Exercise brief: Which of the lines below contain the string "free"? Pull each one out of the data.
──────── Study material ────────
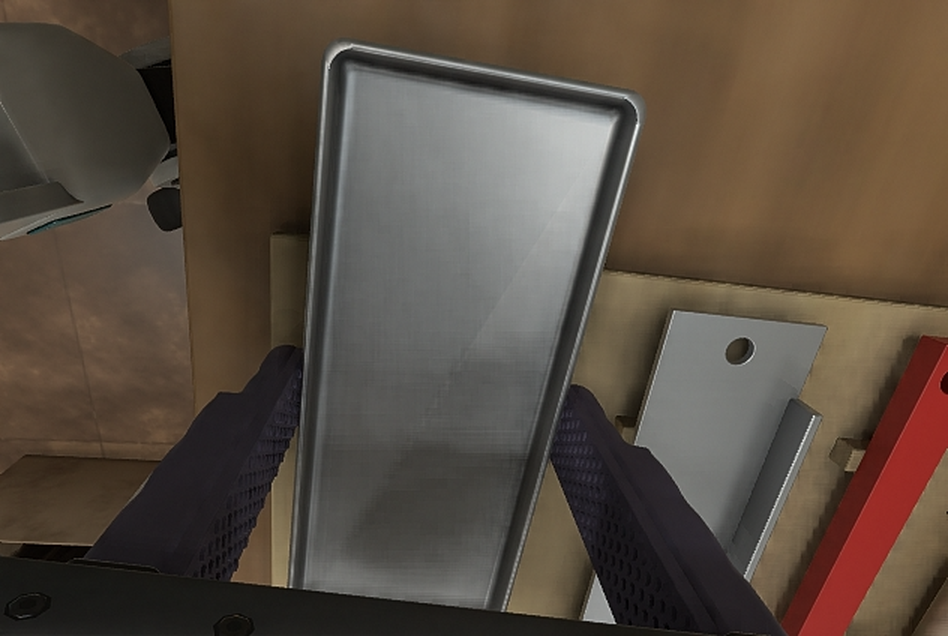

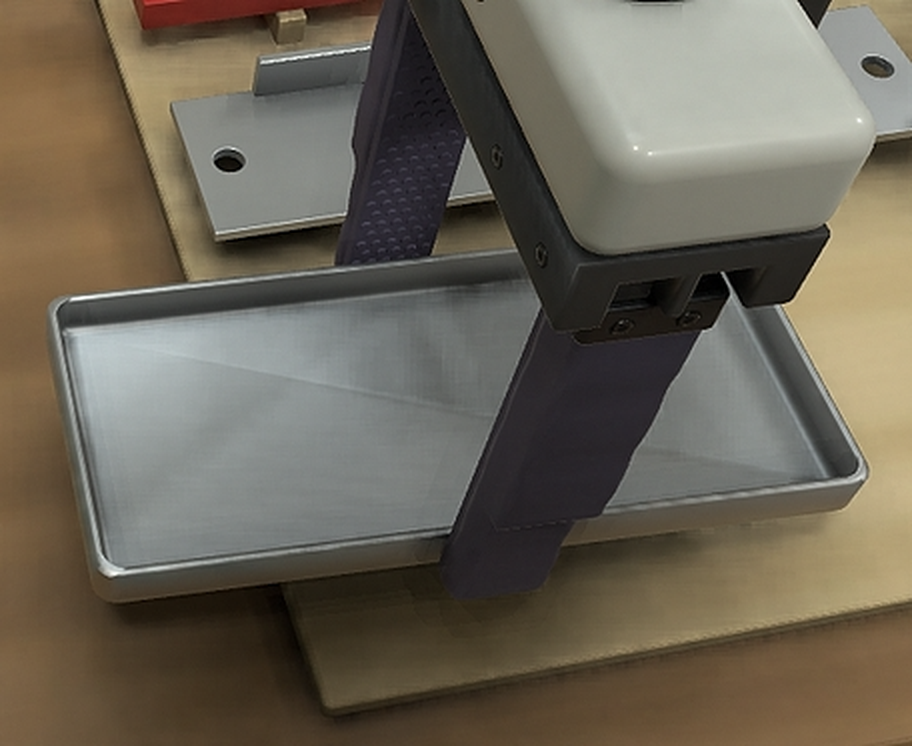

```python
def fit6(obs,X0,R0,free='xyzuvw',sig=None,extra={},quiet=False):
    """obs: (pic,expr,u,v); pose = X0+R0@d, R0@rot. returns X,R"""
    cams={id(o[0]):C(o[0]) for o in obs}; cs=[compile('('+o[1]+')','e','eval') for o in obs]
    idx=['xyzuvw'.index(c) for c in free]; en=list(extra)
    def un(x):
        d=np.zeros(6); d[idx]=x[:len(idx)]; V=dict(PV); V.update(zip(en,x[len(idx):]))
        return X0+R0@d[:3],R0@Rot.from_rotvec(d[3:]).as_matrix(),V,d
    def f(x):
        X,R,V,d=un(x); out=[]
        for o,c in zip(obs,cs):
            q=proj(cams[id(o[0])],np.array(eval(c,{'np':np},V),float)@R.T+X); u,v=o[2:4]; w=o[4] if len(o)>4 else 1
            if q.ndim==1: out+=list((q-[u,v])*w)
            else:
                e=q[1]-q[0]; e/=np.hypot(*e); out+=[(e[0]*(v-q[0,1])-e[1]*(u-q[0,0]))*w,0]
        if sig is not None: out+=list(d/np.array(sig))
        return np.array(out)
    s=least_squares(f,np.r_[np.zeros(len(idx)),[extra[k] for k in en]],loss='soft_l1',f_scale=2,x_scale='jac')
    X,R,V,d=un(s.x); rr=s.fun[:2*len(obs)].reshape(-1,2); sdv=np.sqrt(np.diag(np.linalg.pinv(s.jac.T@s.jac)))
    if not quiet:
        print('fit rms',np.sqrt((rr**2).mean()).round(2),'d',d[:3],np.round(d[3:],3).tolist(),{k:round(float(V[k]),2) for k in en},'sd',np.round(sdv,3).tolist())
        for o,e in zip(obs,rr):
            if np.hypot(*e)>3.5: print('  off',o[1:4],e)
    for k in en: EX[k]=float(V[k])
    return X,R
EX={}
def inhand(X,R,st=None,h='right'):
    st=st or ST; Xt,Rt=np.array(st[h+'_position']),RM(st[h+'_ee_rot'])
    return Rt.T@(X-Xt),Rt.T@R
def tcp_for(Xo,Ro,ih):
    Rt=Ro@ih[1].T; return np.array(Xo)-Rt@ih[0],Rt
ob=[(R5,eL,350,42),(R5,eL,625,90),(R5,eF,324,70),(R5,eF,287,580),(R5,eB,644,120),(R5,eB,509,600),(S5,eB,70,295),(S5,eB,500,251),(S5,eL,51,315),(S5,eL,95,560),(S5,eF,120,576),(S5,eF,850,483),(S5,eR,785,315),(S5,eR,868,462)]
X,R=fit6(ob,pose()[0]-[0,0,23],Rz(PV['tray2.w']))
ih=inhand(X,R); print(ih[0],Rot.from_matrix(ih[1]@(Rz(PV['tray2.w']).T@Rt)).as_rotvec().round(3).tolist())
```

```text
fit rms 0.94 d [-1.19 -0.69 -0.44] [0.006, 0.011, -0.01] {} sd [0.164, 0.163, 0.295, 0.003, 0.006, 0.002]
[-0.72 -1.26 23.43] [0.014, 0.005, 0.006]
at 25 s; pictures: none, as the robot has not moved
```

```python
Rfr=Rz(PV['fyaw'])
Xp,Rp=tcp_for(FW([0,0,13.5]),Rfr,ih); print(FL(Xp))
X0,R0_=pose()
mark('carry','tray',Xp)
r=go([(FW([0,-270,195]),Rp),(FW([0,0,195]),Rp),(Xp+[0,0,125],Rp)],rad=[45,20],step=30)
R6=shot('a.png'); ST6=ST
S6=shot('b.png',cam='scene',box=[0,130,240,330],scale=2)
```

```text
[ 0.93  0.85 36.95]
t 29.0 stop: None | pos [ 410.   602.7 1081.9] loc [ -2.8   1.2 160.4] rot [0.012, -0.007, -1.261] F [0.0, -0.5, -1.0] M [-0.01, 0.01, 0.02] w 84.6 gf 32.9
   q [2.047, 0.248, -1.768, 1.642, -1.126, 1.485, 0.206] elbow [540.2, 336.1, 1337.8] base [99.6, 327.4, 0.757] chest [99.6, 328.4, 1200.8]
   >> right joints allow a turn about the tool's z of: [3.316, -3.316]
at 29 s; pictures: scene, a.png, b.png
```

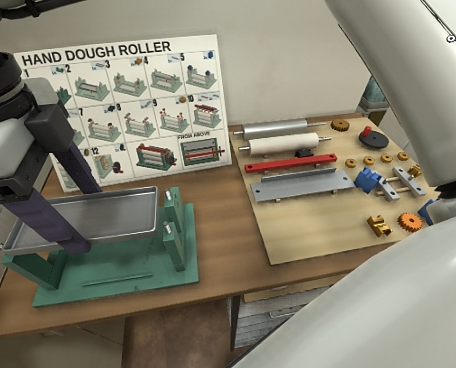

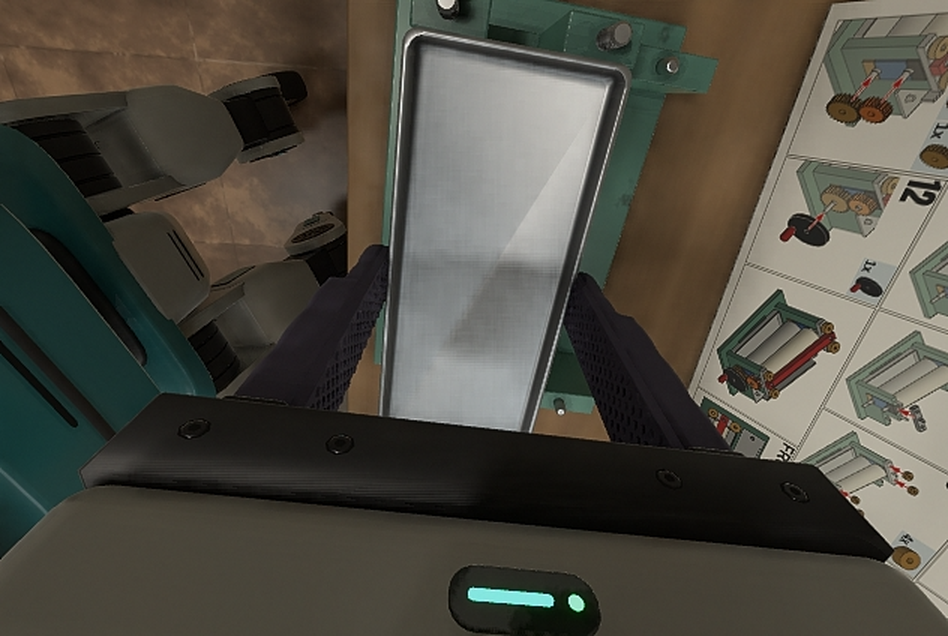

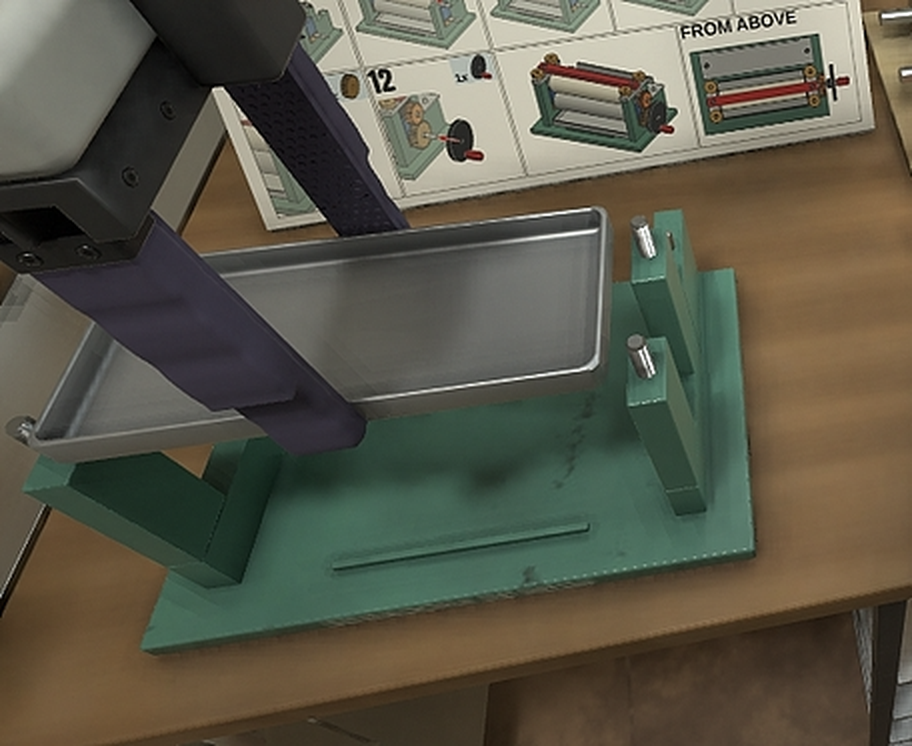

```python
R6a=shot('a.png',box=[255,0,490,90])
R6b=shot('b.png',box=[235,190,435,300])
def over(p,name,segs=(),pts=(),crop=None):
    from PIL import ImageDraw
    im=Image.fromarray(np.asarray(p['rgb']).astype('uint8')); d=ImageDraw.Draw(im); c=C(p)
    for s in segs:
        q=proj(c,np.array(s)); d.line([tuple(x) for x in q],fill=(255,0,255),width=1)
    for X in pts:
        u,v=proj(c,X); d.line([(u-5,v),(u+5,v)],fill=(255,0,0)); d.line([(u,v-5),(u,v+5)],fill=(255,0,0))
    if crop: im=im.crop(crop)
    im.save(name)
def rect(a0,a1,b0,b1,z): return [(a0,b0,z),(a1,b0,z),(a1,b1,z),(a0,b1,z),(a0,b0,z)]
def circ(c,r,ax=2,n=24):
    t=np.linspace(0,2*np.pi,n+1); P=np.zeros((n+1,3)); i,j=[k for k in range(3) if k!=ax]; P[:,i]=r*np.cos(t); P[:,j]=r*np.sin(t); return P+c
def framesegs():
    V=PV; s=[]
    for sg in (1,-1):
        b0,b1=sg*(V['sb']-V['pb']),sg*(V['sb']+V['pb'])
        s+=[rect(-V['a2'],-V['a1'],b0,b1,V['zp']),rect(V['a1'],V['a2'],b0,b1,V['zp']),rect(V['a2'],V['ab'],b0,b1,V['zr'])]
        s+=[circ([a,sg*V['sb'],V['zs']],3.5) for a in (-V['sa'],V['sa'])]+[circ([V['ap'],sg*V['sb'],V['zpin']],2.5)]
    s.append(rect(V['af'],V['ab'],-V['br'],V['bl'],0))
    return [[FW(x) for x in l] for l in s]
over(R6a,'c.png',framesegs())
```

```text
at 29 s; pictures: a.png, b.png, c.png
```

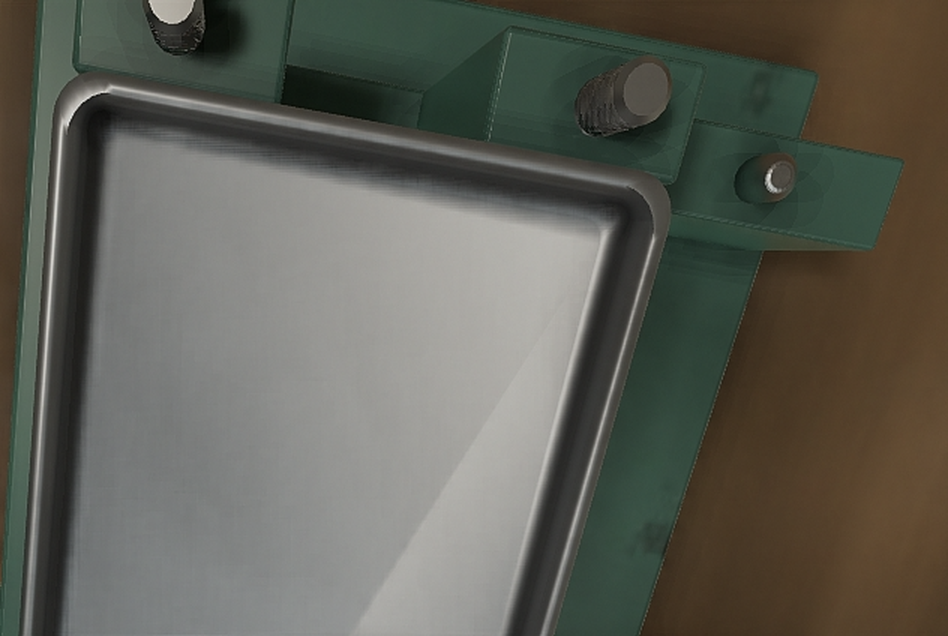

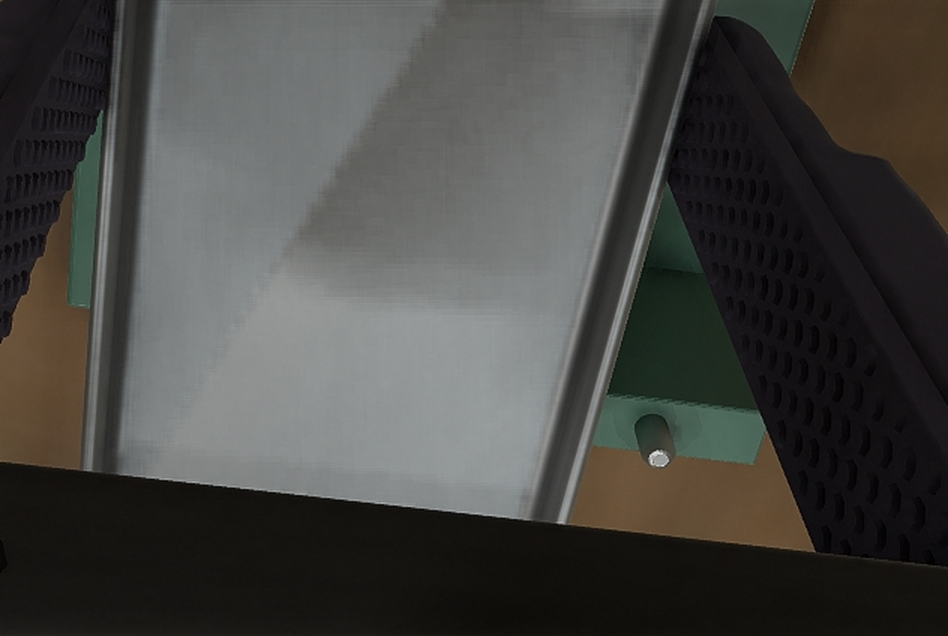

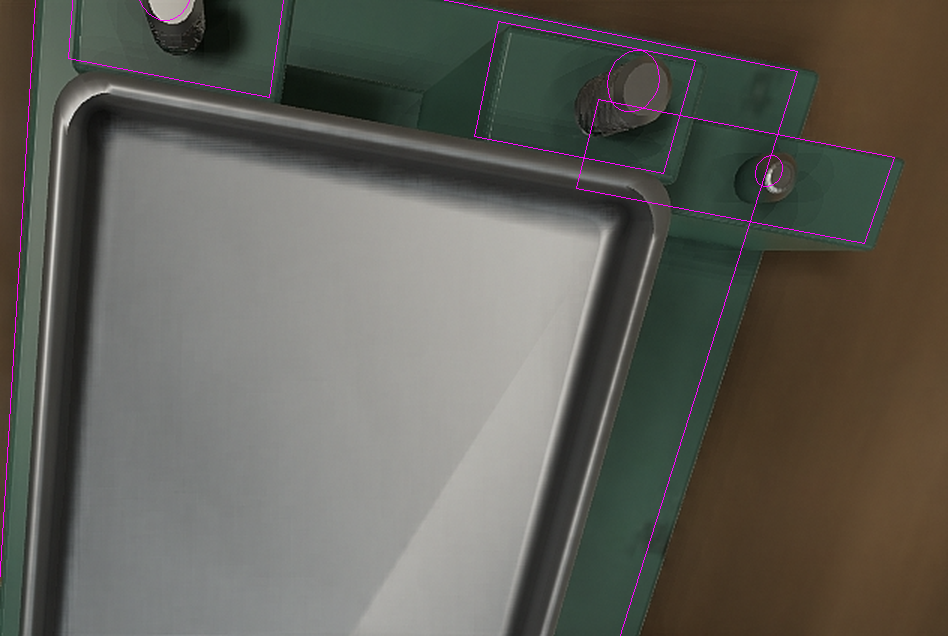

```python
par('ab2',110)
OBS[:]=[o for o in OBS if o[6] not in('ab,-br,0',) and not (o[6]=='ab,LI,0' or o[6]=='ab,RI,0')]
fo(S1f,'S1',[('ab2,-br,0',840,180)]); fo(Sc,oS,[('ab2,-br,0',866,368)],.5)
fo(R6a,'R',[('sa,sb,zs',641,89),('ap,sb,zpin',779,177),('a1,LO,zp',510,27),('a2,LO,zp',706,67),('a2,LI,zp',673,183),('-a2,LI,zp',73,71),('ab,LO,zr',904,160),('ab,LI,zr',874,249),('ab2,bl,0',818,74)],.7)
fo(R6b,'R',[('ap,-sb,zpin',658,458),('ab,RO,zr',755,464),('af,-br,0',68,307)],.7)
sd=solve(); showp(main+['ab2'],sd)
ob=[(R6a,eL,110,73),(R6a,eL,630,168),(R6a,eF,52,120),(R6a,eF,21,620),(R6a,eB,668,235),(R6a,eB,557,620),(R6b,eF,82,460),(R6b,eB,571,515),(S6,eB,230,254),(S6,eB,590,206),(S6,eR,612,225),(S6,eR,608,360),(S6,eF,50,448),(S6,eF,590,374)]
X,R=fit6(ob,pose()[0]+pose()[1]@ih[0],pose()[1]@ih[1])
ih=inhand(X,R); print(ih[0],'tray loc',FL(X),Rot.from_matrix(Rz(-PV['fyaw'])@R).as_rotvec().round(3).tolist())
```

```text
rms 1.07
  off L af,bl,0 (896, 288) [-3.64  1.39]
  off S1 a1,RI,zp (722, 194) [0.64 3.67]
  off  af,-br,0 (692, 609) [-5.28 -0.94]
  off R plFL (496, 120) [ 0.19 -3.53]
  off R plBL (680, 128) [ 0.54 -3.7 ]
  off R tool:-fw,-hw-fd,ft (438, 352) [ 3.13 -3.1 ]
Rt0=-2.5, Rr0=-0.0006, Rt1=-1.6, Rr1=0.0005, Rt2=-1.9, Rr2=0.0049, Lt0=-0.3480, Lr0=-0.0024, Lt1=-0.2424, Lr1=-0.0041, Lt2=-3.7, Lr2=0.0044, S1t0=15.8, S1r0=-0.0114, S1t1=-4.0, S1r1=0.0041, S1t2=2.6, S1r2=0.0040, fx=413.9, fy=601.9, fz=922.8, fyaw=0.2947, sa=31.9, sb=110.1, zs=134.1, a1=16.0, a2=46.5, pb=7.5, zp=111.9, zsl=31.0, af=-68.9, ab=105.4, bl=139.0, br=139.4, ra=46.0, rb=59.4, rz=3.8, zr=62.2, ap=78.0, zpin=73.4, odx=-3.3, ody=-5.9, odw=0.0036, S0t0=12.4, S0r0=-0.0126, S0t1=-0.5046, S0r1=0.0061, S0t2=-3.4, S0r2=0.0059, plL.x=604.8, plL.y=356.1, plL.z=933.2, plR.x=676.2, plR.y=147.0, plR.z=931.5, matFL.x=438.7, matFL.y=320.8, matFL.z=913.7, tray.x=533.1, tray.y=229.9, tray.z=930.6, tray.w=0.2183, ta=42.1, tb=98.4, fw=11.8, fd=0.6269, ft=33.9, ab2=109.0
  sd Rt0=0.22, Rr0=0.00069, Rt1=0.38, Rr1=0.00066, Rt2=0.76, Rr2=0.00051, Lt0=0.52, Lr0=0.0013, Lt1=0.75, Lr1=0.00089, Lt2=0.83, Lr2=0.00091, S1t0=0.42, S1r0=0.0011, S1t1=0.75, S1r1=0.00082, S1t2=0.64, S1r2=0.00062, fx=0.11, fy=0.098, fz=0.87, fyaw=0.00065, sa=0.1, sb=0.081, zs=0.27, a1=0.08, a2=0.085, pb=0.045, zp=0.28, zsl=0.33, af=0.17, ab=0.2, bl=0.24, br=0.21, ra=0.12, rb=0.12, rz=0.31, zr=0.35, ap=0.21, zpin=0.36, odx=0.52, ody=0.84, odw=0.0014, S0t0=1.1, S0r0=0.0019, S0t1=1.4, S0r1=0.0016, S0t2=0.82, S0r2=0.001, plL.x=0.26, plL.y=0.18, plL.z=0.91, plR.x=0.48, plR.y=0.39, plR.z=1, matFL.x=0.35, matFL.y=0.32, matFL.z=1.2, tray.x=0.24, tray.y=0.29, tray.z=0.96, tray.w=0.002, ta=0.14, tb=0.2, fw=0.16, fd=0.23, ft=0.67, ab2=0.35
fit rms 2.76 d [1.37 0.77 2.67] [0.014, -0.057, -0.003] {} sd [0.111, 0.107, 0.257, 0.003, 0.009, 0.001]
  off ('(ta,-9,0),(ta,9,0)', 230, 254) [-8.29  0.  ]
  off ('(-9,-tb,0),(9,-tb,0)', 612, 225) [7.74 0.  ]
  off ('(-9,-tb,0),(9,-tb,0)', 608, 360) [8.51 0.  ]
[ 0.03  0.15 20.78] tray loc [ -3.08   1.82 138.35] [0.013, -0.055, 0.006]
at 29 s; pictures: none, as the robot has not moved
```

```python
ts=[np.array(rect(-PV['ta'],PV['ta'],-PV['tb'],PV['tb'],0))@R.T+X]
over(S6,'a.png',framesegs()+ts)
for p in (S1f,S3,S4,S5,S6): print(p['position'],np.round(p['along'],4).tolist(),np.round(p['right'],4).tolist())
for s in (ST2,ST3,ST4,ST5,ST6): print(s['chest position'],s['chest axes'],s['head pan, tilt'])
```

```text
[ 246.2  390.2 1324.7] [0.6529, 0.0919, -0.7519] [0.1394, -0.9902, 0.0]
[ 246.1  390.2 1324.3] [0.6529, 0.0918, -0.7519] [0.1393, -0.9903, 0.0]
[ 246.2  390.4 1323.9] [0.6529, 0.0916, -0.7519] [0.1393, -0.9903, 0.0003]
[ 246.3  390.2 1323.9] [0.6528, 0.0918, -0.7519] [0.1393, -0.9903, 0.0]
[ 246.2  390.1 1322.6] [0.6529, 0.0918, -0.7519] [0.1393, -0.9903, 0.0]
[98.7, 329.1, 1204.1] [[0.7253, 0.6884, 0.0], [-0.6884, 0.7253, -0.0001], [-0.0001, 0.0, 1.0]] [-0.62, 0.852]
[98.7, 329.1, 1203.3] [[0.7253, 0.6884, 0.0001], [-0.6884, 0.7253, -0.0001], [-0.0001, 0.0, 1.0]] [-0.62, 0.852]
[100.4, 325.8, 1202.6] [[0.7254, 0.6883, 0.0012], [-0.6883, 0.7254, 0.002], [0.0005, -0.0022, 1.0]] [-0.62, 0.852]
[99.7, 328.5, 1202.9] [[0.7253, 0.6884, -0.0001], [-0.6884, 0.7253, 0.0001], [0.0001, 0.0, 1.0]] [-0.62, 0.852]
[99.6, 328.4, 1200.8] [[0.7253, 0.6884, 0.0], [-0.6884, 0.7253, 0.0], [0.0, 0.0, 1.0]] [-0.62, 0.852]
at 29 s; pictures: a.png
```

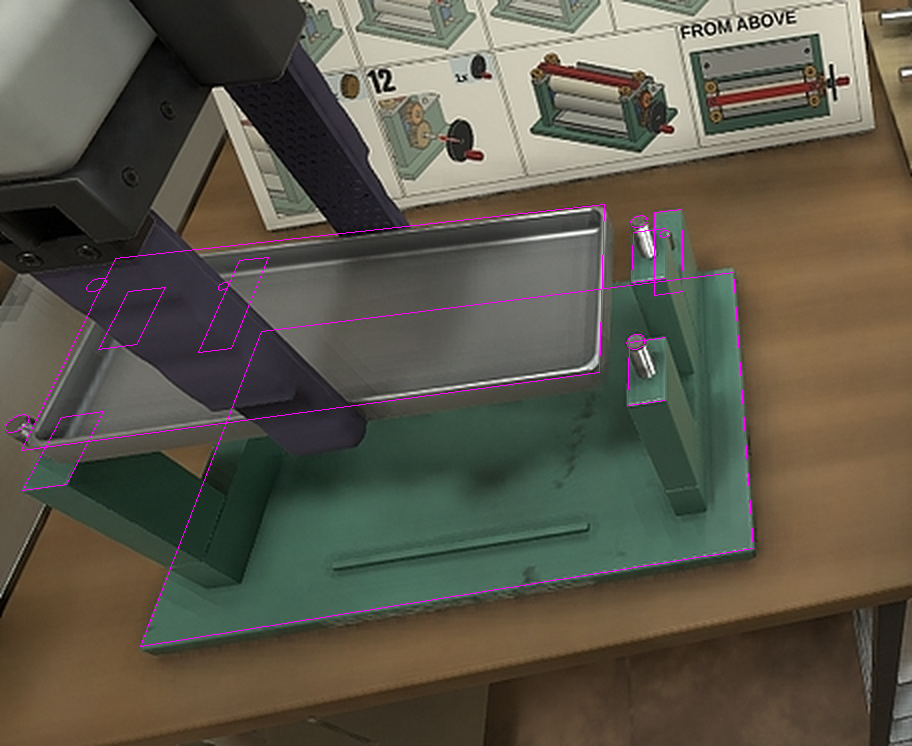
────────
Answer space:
def fit6(obs,X0,R0,free='xyzuvw',sig=None,extra={},quiet=False):
    idx=['xyzuvw'.index(c) for c in free]; en=list(extra)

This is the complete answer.